1942 Australian Army infantry division

The 10th Division was a division of the Australian Army, which served briefly during World War II. It was initially formed on 15 April 1942 from the Militia units of the Newcastle Covering Force. However, personnel shortages led to the division being disbanded in August that year.

In 1945, as plans were being made for an invasion of the Japanese home islands, the name 10th Division was revived for a proposed Australian contingent. It was to use personnel drawn from existing units of the Australian Imperial Force. The war ended before the invasion took place and the division was not formally re-raised.

==History==
===Formation and disbandment===
In April 1941, the Newcastle Covering Force was formed, taking over responsibility for the defence of Newcastle from the 1st Division. A Militia formation's main element was initially the 1st, although the 32nd Brigade was raised in January 1942 at Warners Bay, and given control of the elements defending the area south of the Hunter River. The formation was commanded by Major General John Murray. Following the start of the Pacific War in December 1941, the Newcastle Covering Force, was mobilised. After this, its headquarters moved from Fort Scratchley to Broadmeadow. The 1st Brigade was detached and returned to the command of the 1st Division in August 1942 and moved to Greta to undertake a period of training; during this time the 14th Brigade was attached to the force.

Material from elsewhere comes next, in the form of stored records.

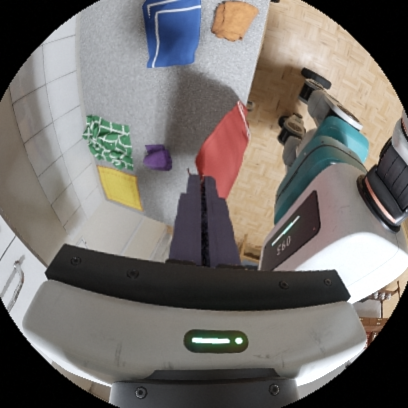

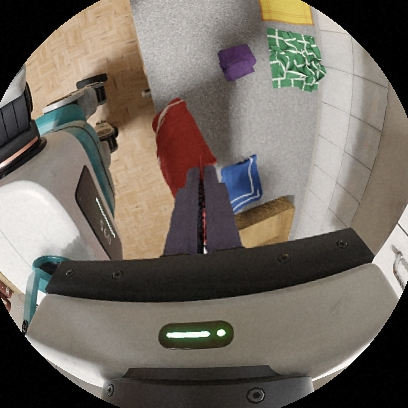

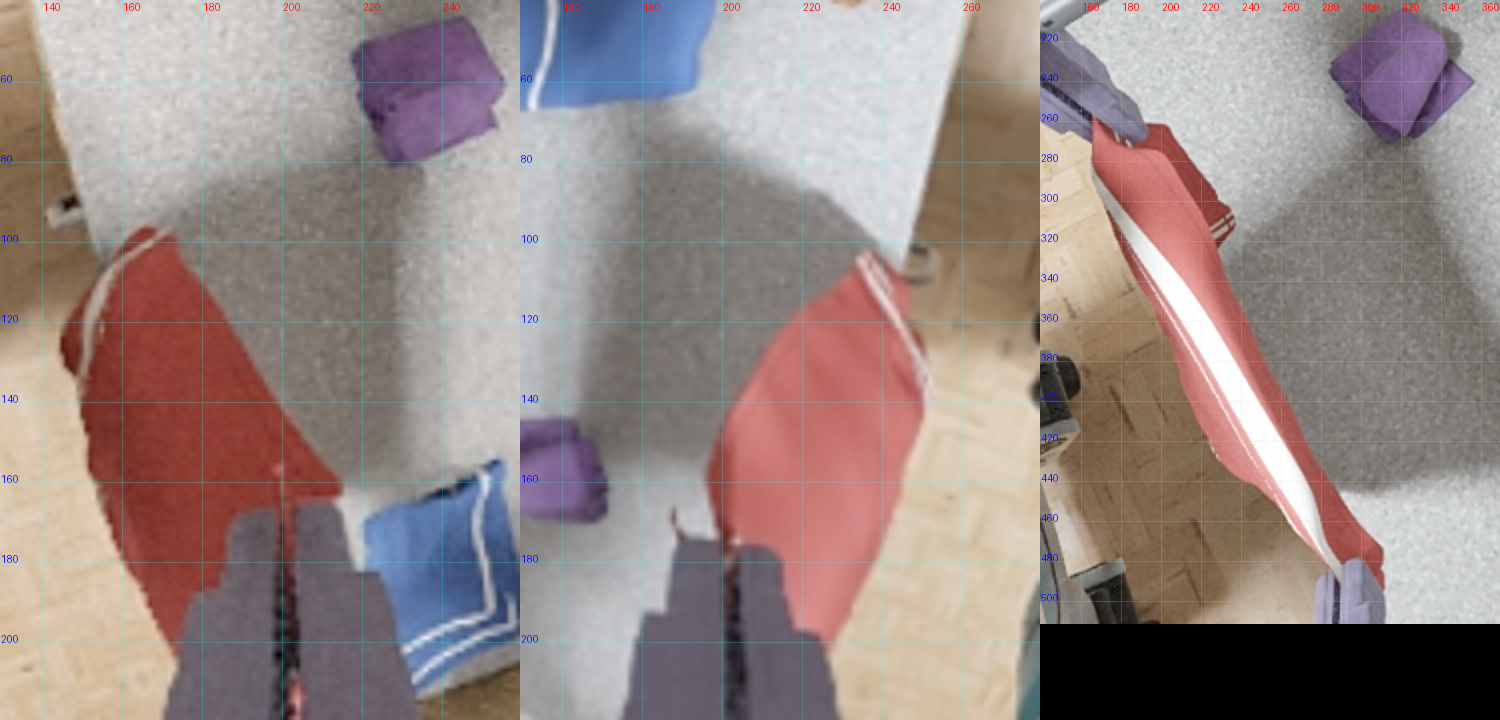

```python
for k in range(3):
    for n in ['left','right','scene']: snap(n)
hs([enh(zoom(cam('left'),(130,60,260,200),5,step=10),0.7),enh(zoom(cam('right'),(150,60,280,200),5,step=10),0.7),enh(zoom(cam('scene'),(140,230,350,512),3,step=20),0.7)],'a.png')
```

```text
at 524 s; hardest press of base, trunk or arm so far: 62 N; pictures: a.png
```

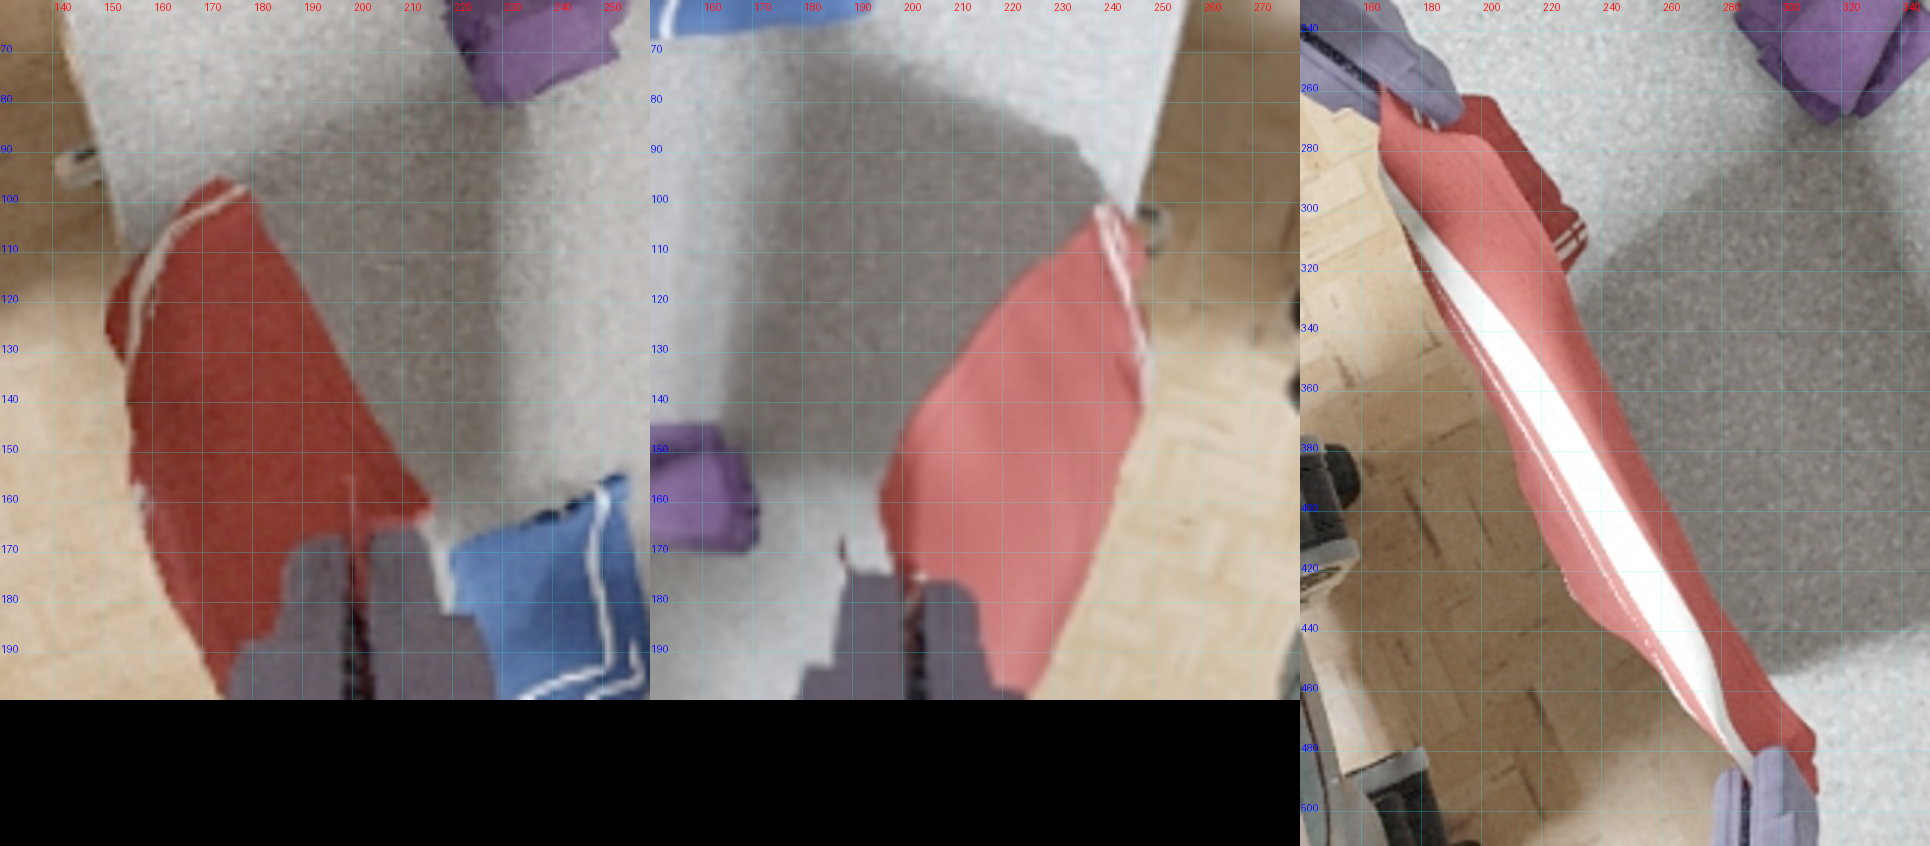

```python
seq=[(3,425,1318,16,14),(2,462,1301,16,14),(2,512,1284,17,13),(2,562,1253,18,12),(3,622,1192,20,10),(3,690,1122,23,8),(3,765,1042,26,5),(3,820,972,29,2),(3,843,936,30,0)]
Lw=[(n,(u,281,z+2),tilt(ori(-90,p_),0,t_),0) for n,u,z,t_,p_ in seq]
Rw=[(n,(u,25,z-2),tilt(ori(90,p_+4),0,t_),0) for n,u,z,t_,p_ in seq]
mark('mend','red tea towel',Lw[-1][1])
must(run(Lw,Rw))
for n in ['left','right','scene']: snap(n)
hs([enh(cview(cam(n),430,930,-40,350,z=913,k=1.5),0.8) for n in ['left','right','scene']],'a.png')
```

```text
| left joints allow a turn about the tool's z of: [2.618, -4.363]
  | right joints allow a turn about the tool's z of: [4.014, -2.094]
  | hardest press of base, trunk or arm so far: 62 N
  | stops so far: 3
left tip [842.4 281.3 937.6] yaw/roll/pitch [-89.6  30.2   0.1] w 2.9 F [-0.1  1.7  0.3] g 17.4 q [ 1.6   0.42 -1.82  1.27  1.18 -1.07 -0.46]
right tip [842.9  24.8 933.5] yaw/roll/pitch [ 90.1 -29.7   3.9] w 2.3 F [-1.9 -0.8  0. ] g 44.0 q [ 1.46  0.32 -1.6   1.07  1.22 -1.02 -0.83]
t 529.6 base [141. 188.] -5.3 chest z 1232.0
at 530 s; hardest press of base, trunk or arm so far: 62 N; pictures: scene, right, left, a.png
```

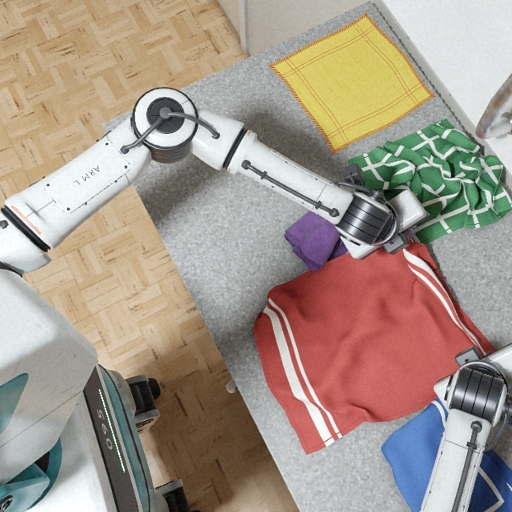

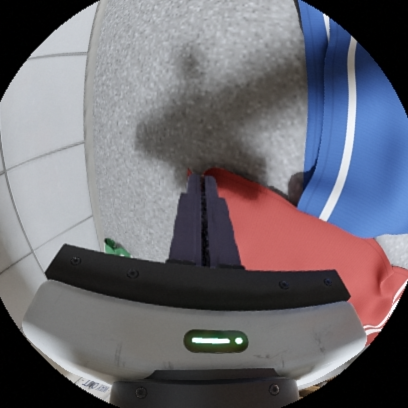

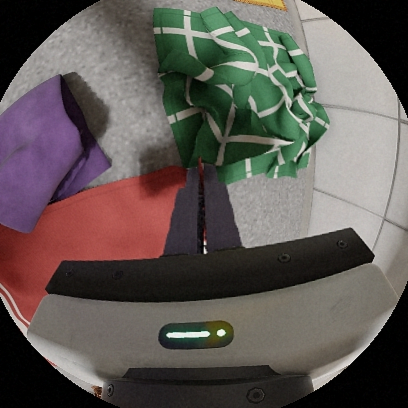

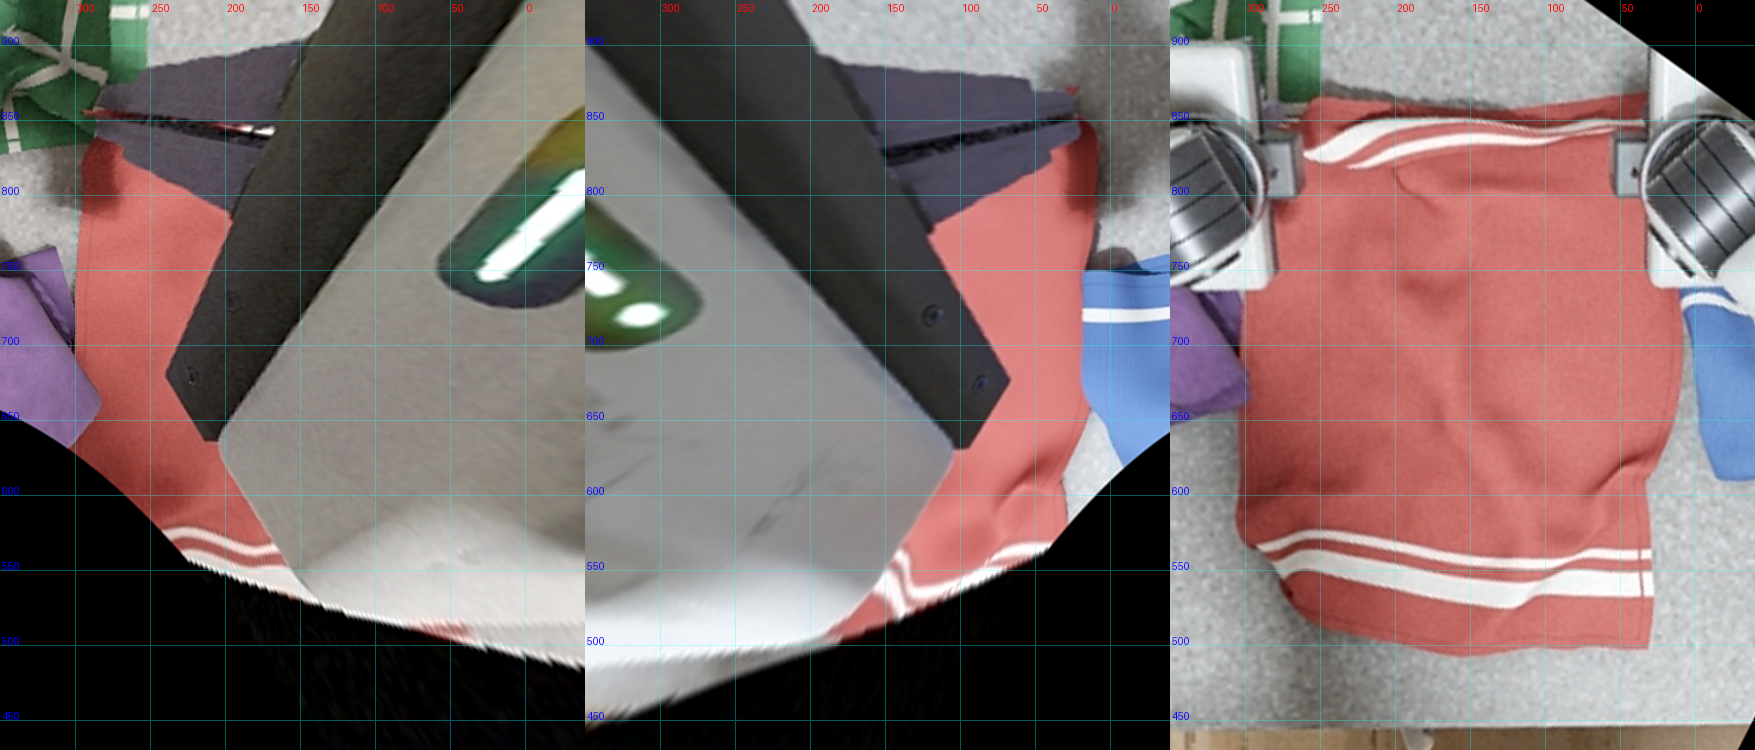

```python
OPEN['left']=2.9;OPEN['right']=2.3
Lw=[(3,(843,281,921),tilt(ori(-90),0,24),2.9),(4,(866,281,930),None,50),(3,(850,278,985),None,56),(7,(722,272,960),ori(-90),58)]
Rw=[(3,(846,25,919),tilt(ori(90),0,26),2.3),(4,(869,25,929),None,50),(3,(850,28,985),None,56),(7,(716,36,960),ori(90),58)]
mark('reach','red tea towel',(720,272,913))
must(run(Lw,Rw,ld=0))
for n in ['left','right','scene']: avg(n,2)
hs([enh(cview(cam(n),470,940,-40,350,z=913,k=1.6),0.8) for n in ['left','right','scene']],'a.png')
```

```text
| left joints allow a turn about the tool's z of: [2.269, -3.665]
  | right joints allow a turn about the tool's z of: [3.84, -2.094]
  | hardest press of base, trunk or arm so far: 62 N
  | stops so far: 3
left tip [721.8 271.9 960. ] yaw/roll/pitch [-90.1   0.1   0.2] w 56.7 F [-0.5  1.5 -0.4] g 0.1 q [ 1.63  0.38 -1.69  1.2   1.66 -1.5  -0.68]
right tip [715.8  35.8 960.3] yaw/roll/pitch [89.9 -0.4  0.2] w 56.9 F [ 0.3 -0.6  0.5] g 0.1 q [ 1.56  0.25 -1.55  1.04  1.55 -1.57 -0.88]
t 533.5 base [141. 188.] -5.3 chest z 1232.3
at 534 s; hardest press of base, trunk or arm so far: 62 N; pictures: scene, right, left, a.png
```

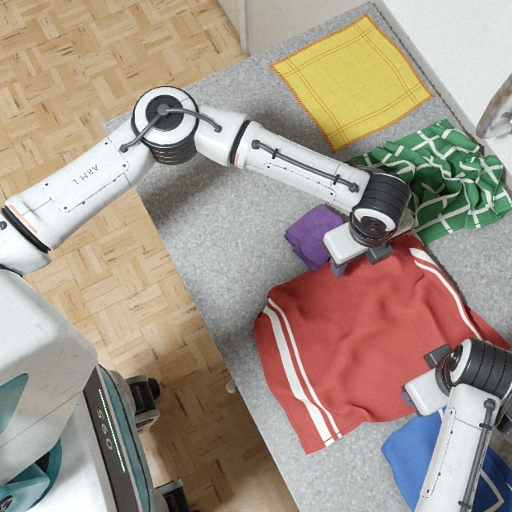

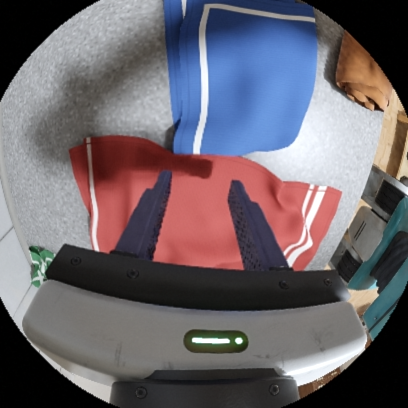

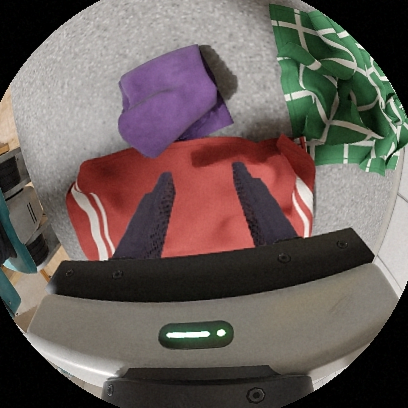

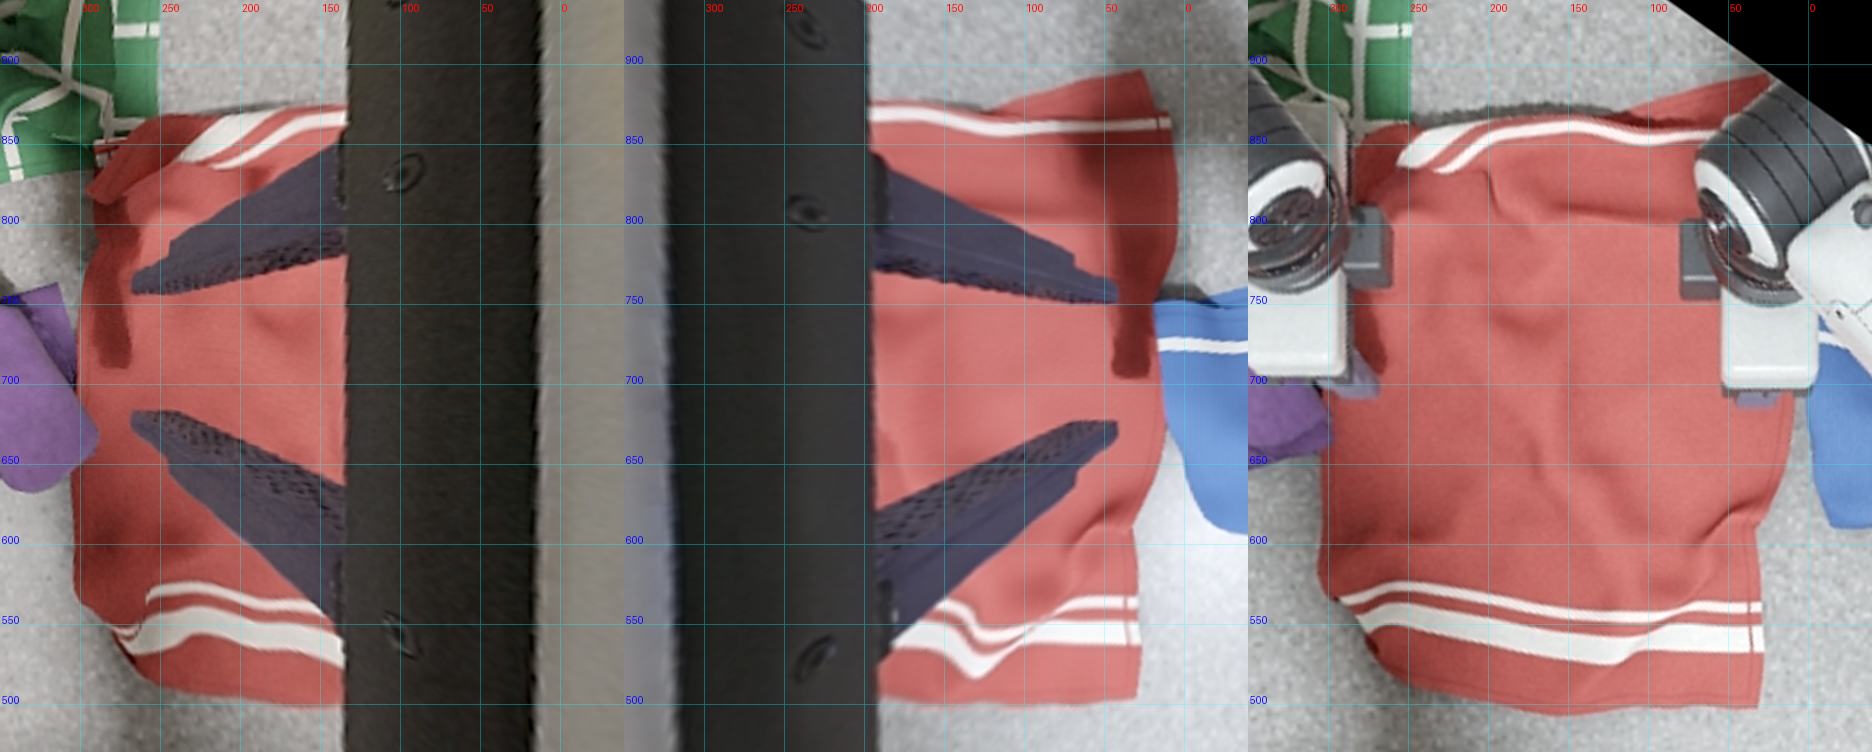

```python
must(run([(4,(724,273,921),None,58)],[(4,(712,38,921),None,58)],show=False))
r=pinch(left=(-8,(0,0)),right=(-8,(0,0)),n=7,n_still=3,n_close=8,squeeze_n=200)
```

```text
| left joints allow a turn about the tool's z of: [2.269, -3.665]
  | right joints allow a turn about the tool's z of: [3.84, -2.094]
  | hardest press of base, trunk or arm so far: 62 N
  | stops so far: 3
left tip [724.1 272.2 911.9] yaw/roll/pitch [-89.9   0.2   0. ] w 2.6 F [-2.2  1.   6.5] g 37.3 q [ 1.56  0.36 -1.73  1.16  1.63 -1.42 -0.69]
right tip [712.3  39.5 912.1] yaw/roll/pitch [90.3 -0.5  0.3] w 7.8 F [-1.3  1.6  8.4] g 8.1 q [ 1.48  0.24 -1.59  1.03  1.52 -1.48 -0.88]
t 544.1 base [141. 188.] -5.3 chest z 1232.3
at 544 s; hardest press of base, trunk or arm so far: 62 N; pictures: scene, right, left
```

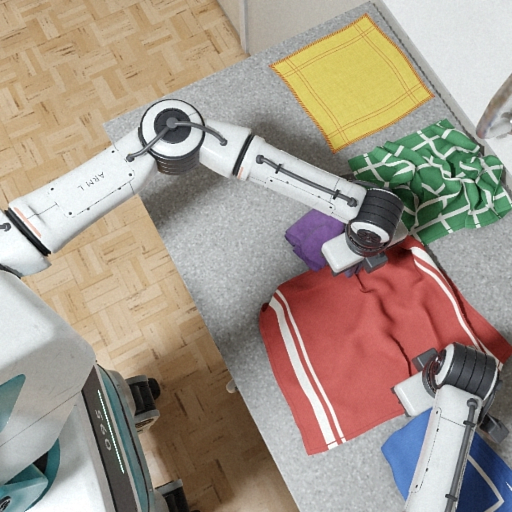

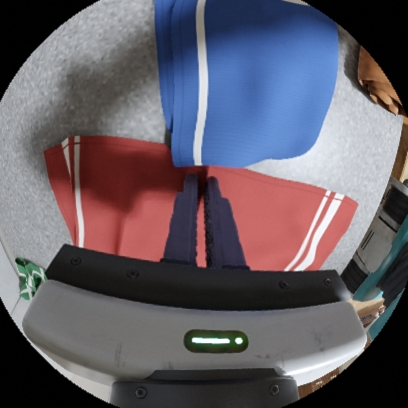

The covering force was renamed the 10th Division on 15 April 1942 following a complete re-organisation of the higher command of the Australian Army. The divisional headquarters moved to New Lambton at this time. The 14th Brigade was deployed to Port Moresby in May 1942, and the 1st Brigade returned to the Newcastle Bight. As the situation in New Guinea turned in favour of the Allies, the threat to Australia reduced. This, coupled with personnel shortages, resulted in the Army deciding to disband or amalgamate a number of units. In September, the division was disbanded, along with the 32nd Brigade, and responsibility for the defence of Newcastle given solely to the 1st Brigade.

Australian Prime Minister John Curtin referred to the disbandment of the division in a letter to Winston Churchill in October 1942, saying:

The Army's minimum need for replacement of wastage is 7,000 to 8,000 a month, against an estimated monthly intake in the coming year of 1,100 (youths turning 18). This does not enable existing army formations to be maintained. Eight infantry battalions have already been disbanded and absorbed into other units. This has involved the disbandment of the 10th Division and the absorption of its units into other formations. A further decrease in the number of battalions up to a total decrease of eleven battalions is contemplated.

===Plans to re-raise===
Much later in the war, as Allied forces approached the Japanese home islands, planning began for a Commonwealth Corps, including an Australian Imperial Force (AIF) division, to be the re-raised 10th Division. The division was to be made up of experienced personnel from the existing divisions. The corps would have included British and Canadian divisions, and was to be part of a landing on Honshū in 1946. Regardless, the planned landing would have been dominated by US forces, and was known as Operation Coronet.

However, the introduction of the atomic bomb, and its use at Hiroshima and Nagasaki caused Japan to surrender before the invasion took place. As a result, the 10th Division was never re-raised. Instead, the decision was made to raise the 34th Brigade for occupation duties in Japan as part of the British Commonwealth Occupation Force. This formation consisted of volunteers from the three remaining AIF divisions—the 6th, 7th and 9th Divisions.

==Subordinate units==
- 1st Infantry Brigade (15 April – 27 August 1942)
  - 13th Infantry Battalion
  - 41st Infantry Battalion
  - 2nd Infantry Battalion
- 32nd Infantry Brigade (15 April – 27 August 1942)
  - 33rd Infantry Battalion
  - 8th Garrison Battalion
  - 4th Infantry Battalion (15 April – 1 June 1942)

==Commanding officers==
- Major General John Murray (6 April – 7 August 1942)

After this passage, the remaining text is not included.